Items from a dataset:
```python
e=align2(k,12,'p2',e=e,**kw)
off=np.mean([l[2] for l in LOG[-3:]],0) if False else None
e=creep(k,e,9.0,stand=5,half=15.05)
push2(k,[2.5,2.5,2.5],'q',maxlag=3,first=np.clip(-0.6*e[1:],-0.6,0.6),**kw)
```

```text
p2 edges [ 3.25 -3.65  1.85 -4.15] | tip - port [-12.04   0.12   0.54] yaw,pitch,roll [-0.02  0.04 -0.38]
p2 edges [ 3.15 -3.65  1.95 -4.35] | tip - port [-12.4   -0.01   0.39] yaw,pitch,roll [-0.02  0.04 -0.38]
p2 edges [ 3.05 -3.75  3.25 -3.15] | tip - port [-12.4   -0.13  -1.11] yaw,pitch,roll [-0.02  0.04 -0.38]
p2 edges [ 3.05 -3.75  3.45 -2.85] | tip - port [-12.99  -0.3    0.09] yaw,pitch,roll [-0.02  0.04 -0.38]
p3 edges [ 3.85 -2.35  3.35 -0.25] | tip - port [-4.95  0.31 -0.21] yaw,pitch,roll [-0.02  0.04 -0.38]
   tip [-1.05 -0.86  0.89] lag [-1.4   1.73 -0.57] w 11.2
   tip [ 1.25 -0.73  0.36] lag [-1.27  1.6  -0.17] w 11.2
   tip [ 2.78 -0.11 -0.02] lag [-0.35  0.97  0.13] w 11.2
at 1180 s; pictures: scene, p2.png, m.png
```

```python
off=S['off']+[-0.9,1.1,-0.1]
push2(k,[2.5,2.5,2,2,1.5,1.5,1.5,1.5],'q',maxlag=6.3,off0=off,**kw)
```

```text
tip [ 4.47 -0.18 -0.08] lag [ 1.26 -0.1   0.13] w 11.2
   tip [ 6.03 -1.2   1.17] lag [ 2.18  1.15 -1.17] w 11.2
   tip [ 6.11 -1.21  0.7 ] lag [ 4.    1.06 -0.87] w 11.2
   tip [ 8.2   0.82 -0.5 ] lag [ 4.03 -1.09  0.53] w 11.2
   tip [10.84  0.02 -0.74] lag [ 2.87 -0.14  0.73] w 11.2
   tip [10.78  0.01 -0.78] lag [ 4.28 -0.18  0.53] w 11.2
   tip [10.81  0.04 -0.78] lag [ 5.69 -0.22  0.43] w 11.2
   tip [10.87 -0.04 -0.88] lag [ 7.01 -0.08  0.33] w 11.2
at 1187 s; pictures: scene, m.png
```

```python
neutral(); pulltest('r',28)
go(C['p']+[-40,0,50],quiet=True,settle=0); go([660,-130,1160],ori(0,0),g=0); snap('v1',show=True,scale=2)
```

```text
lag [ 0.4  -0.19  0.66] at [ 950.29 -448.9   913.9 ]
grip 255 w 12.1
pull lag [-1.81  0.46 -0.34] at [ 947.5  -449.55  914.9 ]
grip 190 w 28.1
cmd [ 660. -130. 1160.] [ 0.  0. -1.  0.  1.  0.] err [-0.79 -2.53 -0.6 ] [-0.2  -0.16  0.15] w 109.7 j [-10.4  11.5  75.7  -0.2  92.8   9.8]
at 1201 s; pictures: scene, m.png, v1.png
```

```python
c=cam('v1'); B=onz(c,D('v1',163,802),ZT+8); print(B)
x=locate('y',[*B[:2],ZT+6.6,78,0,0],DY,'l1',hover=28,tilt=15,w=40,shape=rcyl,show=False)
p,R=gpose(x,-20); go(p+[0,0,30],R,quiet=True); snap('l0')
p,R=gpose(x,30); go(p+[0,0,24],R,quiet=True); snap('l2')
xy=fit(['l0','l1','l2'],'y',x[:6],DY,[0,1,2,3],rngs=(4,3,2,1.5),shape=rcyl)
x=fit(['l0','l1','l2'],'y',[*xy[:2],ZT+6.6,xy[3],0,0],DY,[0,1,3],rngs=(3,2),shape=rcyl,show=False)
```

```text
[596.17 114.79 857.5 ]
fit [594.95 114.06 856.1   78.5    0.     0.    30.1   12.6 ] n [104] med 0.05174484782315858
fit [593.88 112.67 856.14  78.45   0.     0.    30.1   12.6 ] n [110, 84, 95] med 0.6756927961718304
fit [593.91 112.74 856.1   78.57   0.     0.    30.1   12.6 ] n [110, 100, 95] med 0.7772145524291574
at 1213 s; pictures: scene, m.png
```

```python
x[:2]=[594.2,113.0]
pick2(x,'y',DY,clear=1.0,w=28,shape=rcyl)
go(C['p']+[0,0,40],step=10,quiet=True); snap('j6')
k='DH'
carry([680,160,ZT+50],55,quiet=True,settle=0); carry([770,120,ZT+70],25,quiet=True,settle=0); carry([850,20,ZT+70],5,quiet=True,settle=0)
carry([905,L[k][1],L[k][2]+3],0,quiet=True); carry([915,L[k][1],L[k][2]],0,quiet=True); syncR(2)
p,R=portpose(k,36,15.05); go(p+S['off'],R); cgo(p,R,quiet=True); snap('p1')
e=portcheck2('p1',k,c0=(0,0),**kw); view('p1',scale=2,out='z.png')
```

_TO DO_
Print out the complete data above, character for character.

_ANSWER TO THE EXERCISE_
```python
e=align2(k,12,'p2',e=e,**kw)
off=np.mean([l[2] for l in LOG[-3:]],0) if False else None
e=creep(k,e,9.0,stand=5,half=15.05)
push2(k,[2.5,2.5,2.5],'q',maxlag=3,first=np.clip(-0.6*e[1:],-0.6,0.6),**kw)
```

```text
p2 edges [ 3.25 -3.65  1.85 -4.15] | tip - port [-12.04   0.12   0.54] yaw,pitch,roll [-0.02  0.04 -0.38]
p2 edges [ 3.15 -3.65  1.95 -4.35] | tip - port [-12.4   -0.01   0.39] yaw,pitch,roll [-0.02  0.04 -0.38]
p2 edges [ 3.05 -3.75  3.25 -3.15] | tip - port [-12.4   -0.13  -1.11] yaw,pitch,roll [-0.02  0.04 -0.38]
p2 edges [ 3.05 -3.75  3.45 -2.85] | tip - port [-12.99  -0.3    0.09] yaw,pitch,roll [-0.02  0.04 -0.38]
p3 edges [ 3.85 -2.35  3.35 -0.25] | tip - port [-4.95  0.31 -0.21] yaw,pitch,roll [-0.02  0.04 -0.38]
   tip [-1.05 -0.86  0.89] lag [-1.4   1.73 -0.57] w 11.2
   tip [ 1.25 -0.73  0.36] lag [-1.27  1.6  -0.17] w 11.2
   tip [ 2.78 -0.11 -0.02] lag [-0.35  0.97  0.13] w 11.2
at 1180 s; pictures: scene, p2.png, m.png
```

```python
off=S['off']+[-0.9,1.1,-0.1]
push2(k,[2.5,2.5,2,2,1.5,1.5,1.5,1.5],'q',maxlag=6.3,off0=off,**kw)
```

```text
tip [ 4.47 -0.18 -0.08] lag [ 1.26 -0.1   0.13] w 11.2
   tip [ 6.03 -1.2   1.17] lag [ 2.18  1.15 -1.17] w 11.2
   tip [ 6.11 -1.21  0.7 ] lag [ 4.    1.06 -0.87] w 11.2
   tip [ 8.2   0.82 -0.5 ] lag [ 4.03 -1.09  0.53] w 11.2
   tip [10.84  0.02 -0.74] lag [ 2.87 -0.14  0.73] w 11.2
   tip [10.78  0.01 -0.78] lag [ 4.28 -0.18  0.53] w 11.2
   tip [10.81  0.04 -0.78] lag [ 5.69 -0.22  0.43] w 11.2
   tip [10.87 -0.04 -0.88] lag [ 7.01 -0.08  0.33] w 11.2
at 1187 s; pictures: scene, m.png
```

```python
neutral(); pulltest('r',28)
go(C['p']+[-40,0,50],quiet=True,settle=0); go([660,-130,1160],ori(0,0),g=0); snap('v1',show=True,scale=2)
```

```text
lag [ 0.4  -0.19  0.66] at [ 950.29 -448.9   913.9 ]
grip 255 w 12.1
pull lag [-1.81  0.46 -0.34] at [ 947.5  -449.55  914.9 ]
grip 190 w 28.1
cmd [ 660. -130. 1160.] [ 0.  0. -1.  0.  1.  0.] err [-0.79 -2.53 -0.6 ] [-0.2  -0.16  0.15] w 109.7 j [-10.4  11.5  75.7  -0.2  92.8   9.8]
at 1201 s; pictures: scene, m.png, v1.png
```

```python
c=cam('v1'); B=onz(c,D('v1',163,802),ZT+8); print(B)
x=locate('y',[*B[:2],ZT+6.6,78,0,0],DY,'l1',hover=28,tilt=15,w=40,shape=rcyl,show=False)
p,R=gpose(x,-20); go(p+[0,0,30],R,quiet=True); snap('l0')
p,R=gpose(x,30); go(p+[0,0,24],R,quiet=True); snap('l2')
xy=fit(['l0','l1','l2'],'y',x[:6],DY,[0,1,2,3],rngs=(4,3,2,1.5),shape=rcyl)
x=fit(['l0','l1','l2'],'y',[*xy[:2],ZT+6.6,xy[3],0,0],DY,[0,1,3],rngs=(3,2),shape=rcyl,show=False)
```

```text
[596.17 114.79 857.5 ]
fit [594.95 114.06 856.1   78.5    0.     0.    30.1   12.6 ] n [104] med 0.05174484782315858
fit [593.88 112.67 856.14  78.45   0.     0.    30.1   12.6 ] n [110, 84, 95] med 0.6756927961718304
fit [593.91 112.74 856.1   78.57   0.     0.    30.1   12.6 ] n [110, 100, 95] med 0.7772145524291574
at 1213 s; pictures: scene, m.png
```

```python
x[:2]=[594.2,113.0]
pick2(x,'y',DY,clear=1.0,w=28,shape=rcyl)
go(C['p']+[0,0,40],step=10,quiet=True); snap('j6')
k='DH'
carry([680,160,ZT+50],55,quiet=True,settle=0); carry([770,120,ZT+70],25,quiet=True,settle=0); carry([850,20,ZT+70],5,quiet=True,settle=0)
carry([905,L[k][1],L[k][2]+3],0,quiet=True); carry([915,L[k][1],L[k][2]],0,quiet=True); syncR(2)
p,R=portpose(k,36,15.05); go(p+S['off'],R); cgo(p,R,quiet=True); snap('p1')
e=portcheck2('p1',k,c0=(0,0),**kw); view('p1',scale=2,out='z.png')
```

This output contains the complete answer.